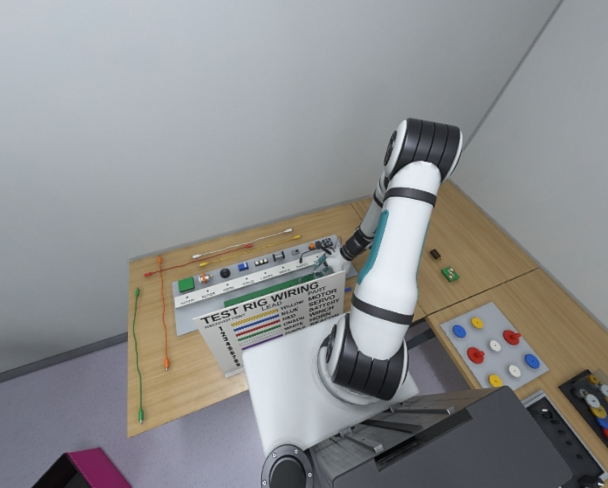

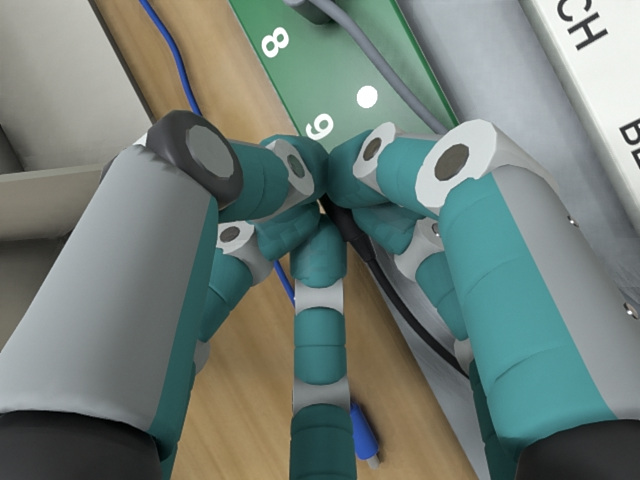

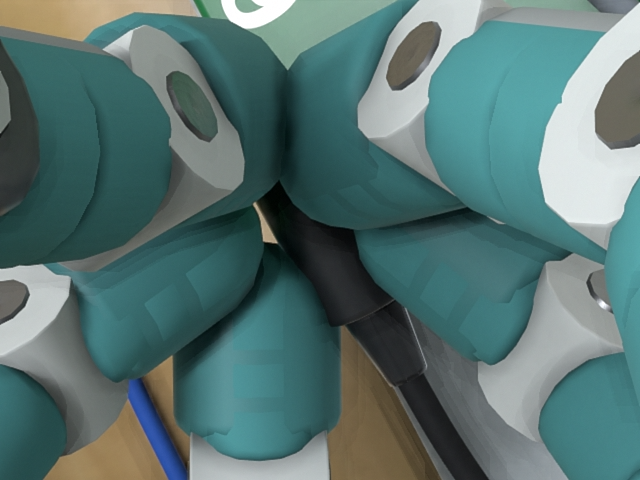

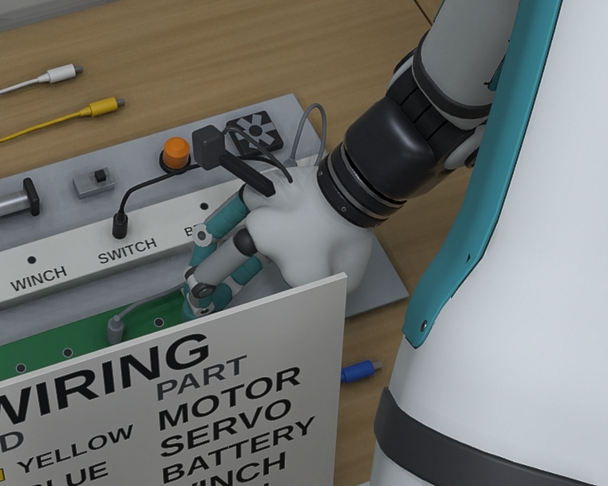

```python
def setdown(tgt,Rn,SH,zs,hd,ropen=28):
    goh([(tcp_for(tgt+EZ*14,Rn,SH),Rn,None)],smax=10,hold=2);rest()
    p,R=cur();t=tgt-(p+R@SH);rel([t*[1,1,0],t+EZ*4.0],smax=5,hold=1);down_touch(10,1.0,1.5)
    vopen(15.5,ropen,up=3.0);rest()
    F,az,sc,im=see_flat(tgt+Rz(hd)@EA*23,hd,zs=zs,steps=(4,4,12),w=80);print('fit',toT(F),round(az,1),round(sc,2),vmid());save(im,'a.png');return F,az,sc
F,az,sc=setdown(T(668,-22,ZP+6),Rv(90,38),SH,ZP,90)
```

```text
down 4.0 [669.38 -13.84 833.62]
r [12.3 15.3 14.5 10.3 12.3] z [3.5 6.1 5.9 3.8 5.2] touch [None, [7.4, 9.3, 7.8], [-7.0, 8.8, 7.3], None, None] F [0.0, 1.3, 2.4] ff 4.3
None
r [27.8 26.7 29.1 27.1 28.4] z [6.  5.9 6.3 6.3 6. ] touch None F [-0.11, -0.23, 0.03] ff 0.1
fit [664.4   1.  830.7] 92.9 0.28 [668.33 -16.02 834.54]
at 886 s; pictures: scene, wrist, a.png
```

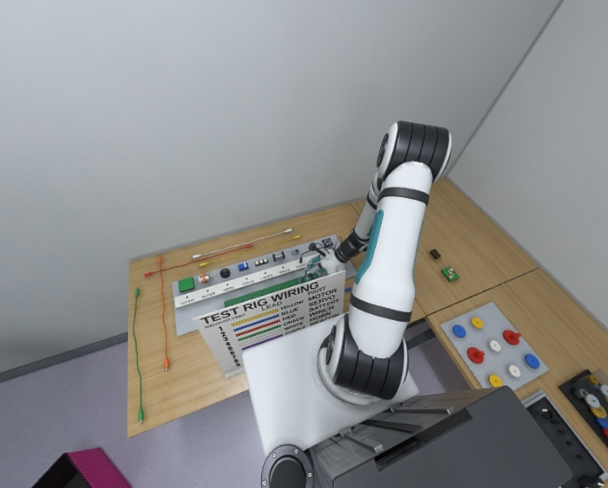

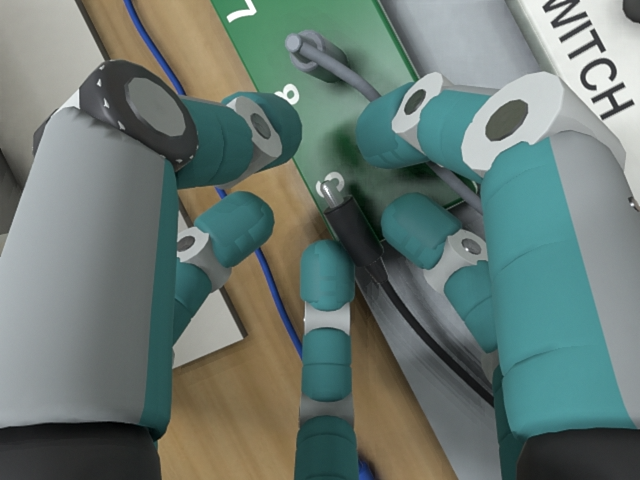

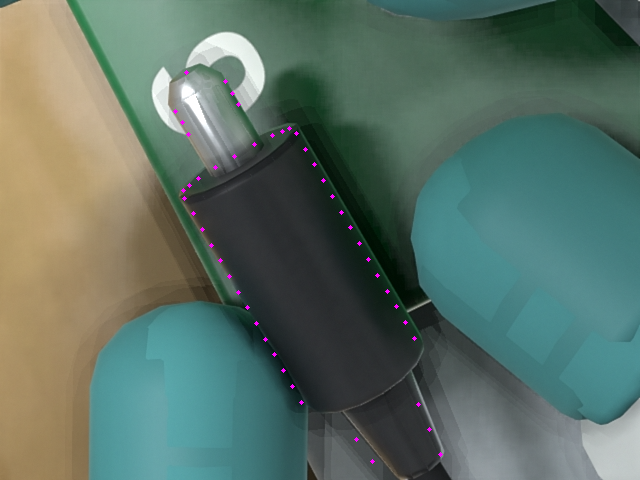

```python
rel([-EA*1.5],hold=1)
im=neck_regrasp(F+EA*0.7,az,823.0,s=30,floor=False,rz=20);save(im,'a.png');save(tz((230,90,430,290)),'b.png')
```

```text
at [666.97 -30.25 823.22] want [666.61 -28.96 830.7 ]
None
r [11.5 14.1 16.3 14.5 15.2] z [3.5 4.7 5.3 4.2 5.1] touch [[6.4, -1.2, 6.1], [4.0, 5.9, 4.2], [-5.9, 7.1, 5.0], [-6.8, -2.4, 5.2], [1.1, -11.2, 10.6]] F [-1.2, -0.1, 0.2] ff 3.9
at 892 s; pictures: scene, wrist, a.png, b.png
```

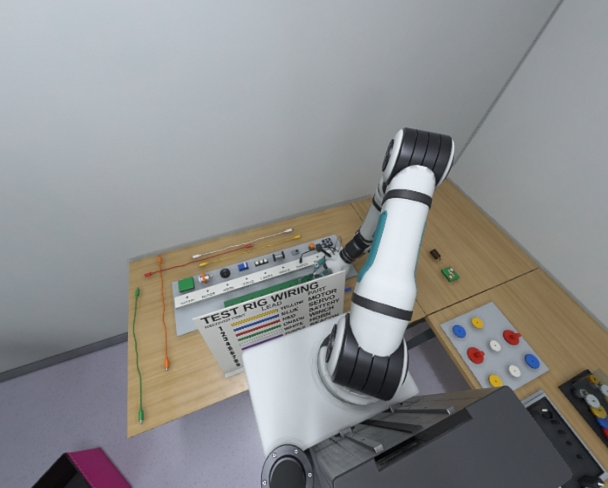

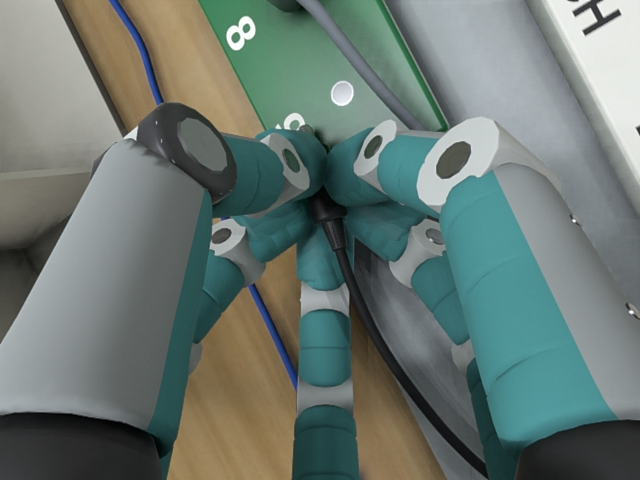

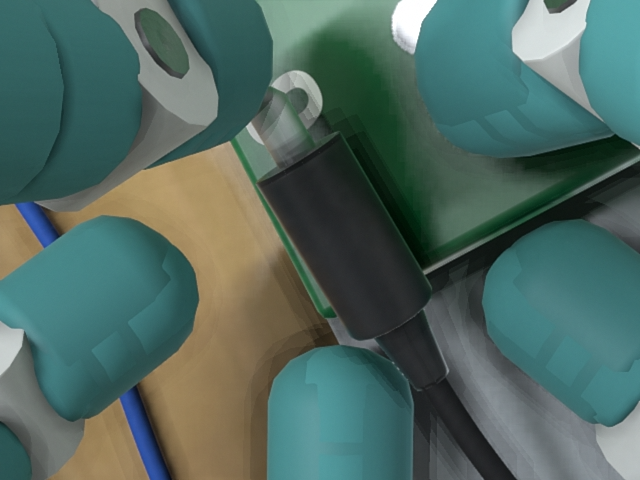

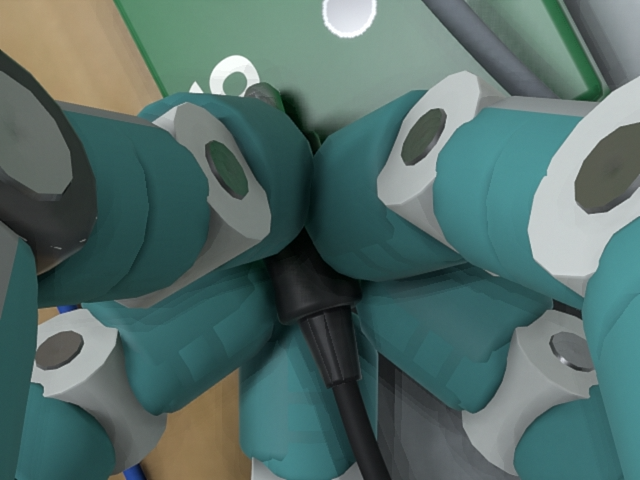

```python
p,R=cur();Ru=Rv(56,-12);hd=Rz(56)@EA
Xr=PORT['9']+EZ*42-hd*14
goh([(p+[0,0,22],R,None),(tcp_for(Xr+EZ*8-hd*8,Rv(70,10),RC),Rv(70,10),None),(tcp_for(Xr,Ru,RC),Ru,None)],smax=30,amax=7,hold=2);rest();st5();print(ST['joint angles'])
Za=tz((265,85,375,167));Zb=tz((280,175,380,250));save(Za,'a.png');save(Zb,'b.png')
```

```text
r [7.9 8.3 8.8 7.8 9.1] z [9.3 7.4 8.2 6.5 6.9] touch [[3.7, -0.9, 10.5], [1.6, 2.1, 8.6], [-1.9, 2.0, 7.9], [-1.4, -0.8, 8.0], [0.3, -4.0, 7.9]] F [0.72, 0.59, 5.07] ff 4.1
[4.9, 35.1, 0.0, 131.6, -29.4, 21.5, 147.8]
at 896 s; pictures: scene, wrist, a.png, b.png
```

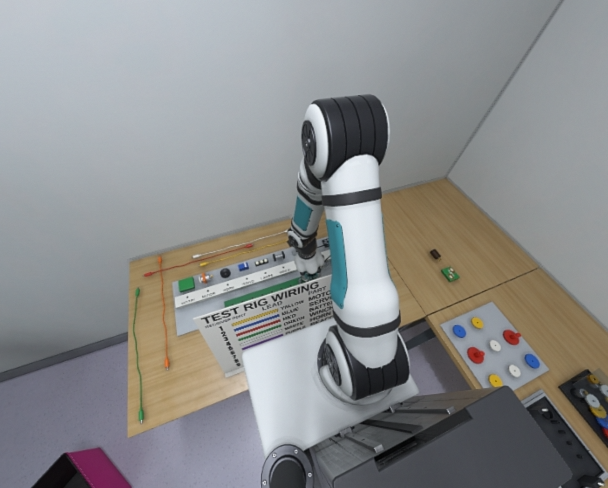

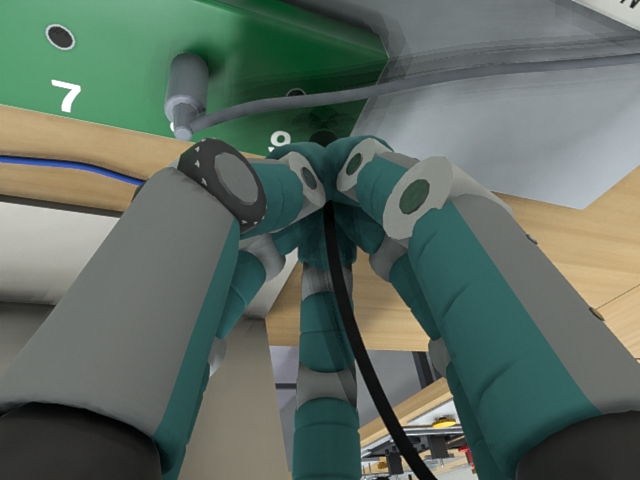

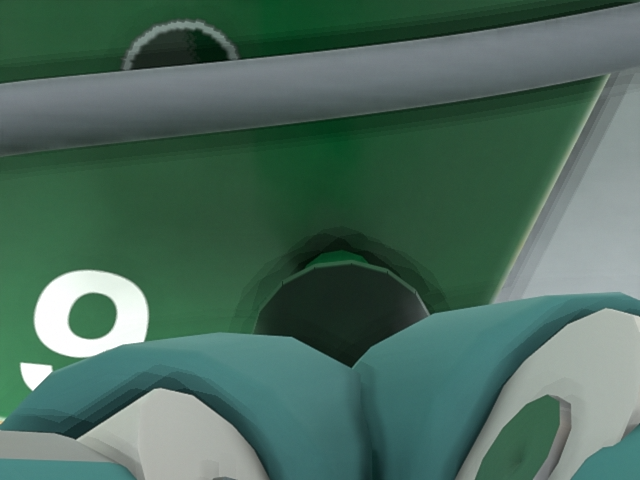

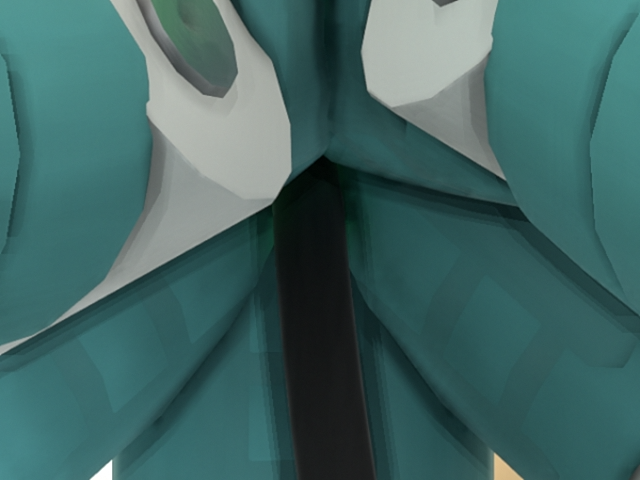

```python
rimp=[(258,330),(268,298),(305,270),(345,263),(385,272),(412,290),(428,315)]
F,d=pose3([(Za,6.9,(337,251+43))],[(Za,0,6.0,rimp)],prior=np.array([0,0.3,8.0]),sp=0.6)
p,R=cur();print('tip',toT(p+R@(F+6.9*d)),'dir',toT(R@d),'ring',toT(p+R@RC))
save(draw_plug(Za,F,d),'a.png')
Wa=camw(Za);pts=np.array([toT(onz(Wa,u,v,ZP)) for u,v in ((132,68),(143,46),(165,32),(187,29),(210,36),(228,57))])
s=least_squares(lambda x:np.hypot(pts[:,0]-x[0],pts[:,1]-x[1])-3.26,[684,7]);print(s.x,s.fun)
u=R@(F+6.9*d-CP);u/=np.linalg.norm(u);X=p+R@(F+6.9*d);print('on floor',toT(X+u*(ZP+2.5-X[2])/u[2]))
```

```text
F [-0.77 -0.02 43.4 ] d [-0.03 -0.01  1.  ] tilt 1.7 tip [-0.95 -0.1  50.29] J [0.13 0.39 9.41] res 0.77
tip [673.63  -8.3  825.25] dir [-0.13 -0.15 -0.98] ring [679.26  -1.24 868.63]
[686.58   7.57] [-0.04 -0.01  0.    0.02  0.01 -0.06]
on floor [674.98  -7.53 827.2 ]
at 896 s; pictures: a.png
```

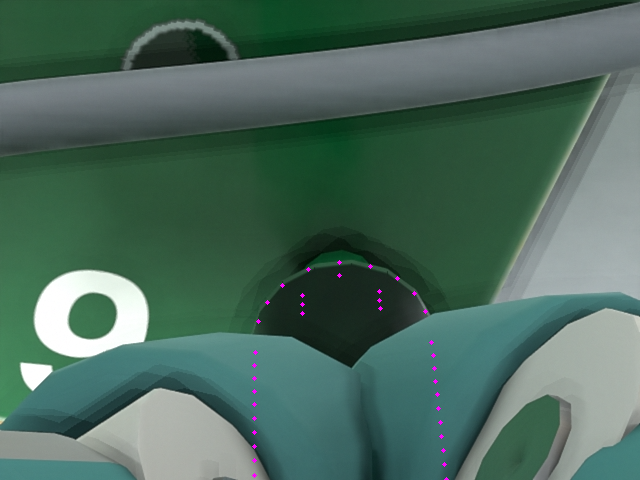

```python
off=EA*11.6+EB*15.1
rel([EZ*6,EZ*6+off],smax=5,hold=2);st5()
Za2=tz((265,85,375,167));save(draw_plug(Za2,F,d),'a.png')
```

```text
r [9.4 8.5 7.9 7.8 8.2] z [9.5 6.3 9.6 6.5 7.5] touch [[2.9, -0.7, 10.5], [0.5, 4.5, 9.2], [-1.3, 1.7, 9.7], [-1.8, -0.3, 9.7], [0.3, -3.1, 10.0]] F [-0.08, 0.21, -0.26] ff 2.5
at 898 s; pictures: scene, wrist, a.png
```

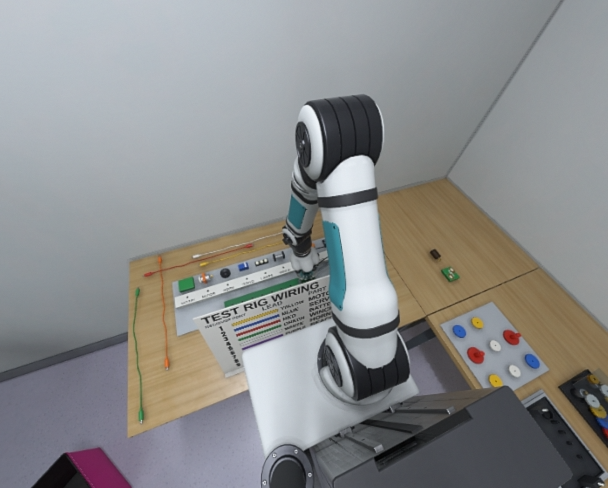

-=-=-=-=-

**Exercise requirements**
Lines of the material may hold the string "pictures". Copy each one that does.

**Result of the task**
at 886 s; pictures: scene, wrist, a.png
at 892 s; pictures: scene, wrist, a.png, b.png
at 896 s; pictures: scene, wrist, a.png, b.png
at 896 s; pictures: a.png
at 898 s; pictures: scene, wrist, a.png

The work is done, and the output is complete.